Pour les économistes, ces négociations, qui n’ont rien eu d’officiel, signent la stratégie court-termiste d’Erdogan, bien davantage préoccupé par sa réélection que par les réformes structurelles fondamentales et urgentes réclamées par tous les économistes sérieux (et indépendants, quand il en reste) du pays depuis plusieurs années.
Persuadé de n’avoir fauté en rien, l’actuel gouvernement, en cas de reconduite, ne variera sans doute en rien sa politique économique. Quelle sera alors la porte de sortie ? Les économistes s’attendent à une chute libre pour la devise nationale, des restrictions sur les retraits en devises étrangères, et surtout, un Etat en défaut de paiement.
A l’inverse, l’opposition a promis un redressement économique dans les règles, par la hausse des taux d’intérêts et la restauration de l’indépendance de la banque centrale, dont les décisions sont soupçonnées d’être directement influencées par Erdogan lui-même. Mais dans le cas, de plus en plus improbable, où Kilicdaroglu serait élu aujourd’hui, il hériterait de toute manière d’une situation économique qui ne pourra souffrir aucun attentisme et réclamera des décisions urgentes et efficaces.

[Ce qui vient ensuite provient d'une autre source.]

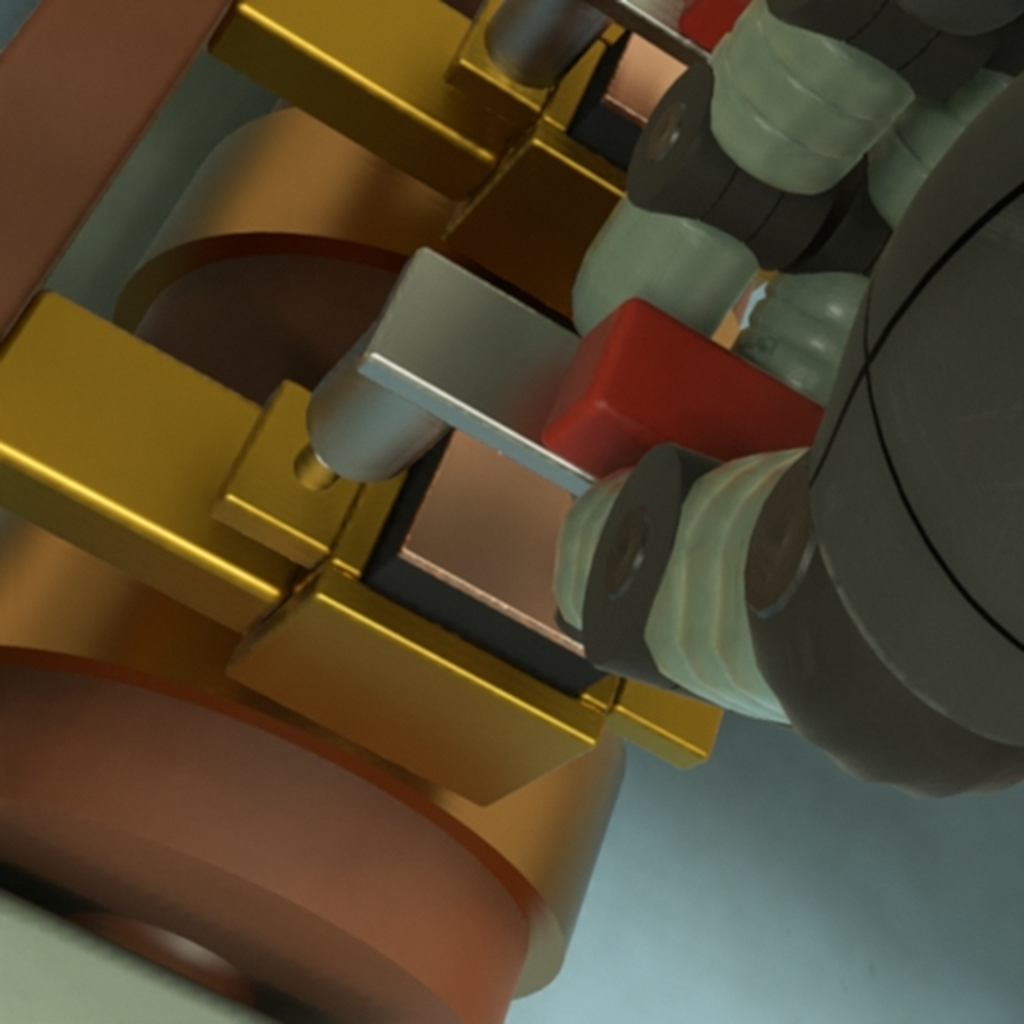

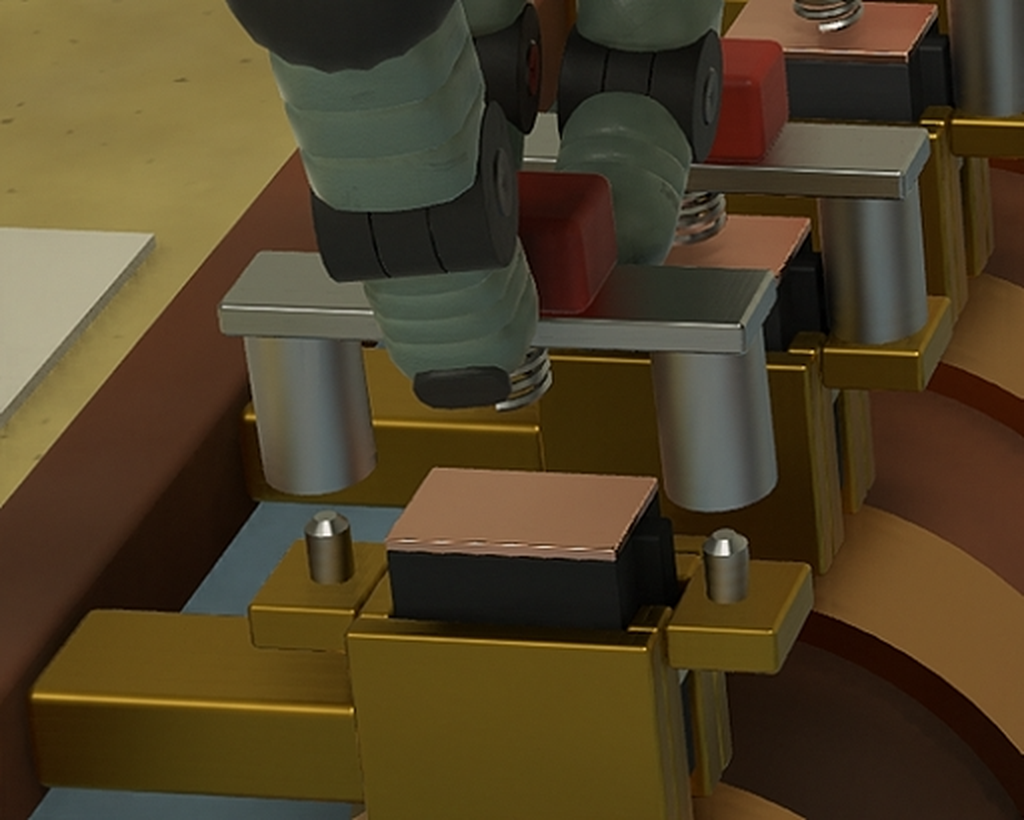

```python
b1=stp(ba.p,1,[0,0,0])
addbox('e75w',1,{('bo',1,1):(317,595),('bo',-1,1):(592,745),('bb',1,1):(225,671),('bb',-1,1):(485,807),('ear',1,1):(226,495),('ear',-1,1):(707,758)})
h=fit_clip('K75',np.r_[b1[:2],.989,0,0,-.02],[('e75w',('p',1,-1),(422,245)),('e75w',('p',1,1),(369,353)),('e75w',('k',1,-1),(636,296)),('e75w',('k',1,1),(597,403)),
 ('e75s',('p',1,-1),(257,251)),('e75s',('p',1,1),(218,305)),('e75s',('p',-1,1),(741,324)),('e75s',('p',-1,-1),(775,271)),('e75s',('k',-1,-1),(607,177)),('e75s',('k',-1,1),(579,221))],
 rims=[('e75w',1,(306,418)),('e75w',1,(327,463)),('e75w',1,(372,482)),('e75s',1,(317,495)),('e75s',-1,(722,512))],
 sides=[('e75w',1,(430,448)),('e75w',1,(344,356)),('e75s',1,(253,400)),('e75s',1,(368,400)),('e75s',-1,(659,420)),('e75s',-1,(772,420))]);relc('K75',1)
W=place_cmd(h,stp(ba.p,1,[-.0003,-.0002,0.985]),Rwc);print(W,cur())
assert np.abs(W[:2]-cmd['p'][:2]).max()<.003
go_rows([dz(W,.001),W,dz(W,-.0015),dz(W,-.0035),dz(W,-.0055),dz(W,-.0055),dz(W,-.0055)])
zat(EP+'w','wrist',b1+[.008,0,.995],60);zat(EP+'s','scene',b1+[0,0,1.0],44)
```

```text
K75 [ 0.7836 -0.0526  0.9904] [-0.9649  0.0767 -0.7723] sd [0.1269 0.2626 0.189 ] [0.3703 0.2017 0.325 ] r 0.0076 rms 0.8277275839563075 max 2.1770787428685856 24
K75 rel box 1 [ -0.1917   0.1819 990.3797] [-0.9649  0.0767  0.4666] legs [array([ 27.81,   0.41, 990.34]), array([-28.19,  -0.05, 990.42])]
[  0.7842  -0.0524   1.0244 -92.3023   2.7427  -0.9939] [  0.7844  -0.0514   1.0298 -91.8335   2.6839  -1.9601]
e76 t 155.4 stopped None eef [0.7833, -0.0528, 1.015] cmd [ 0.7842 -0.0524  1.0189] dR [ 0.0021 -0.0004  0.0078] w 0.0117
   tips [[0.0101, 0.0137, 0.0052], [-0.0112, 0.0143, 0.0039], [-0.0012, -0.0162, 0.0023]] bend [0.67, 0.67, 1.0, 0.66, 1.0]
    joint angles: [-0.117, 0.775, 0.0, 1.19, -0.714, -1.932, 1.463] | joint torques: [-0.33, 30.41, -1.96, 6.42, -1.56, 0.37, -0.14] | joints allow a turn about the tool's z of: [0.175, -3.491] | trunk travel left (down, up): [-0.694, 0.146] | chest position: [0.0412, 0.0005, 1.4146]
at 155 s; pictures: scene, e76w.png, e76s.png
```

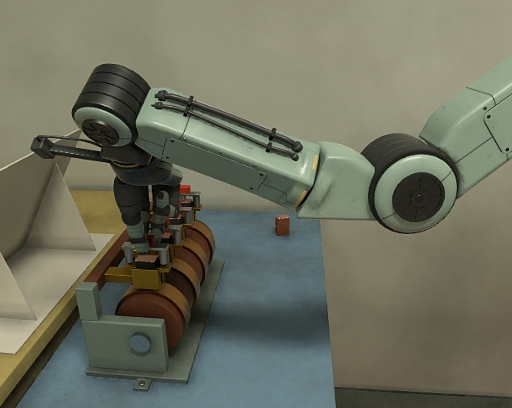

Qu’Erdogan perde face à Kilicdaroglu, et il lui aura laissé un cadeau empoisonné. Qu’il soit réélu, et il aura à gérer les conséquences d’une politique désastreuse qu’il a lui-même semée. Alors qu’il souhaite faire de la Turquie l’une des dix premières économies mondiales, la crise à venir signerait son premier manquement à ses promesses de campagne. Dans les deux cas, la Turquie se prépare à affronter des jours sombres.
Par Ardavan Amir-Aslani.
Paru dans l’Atlantico du 28/05/2023.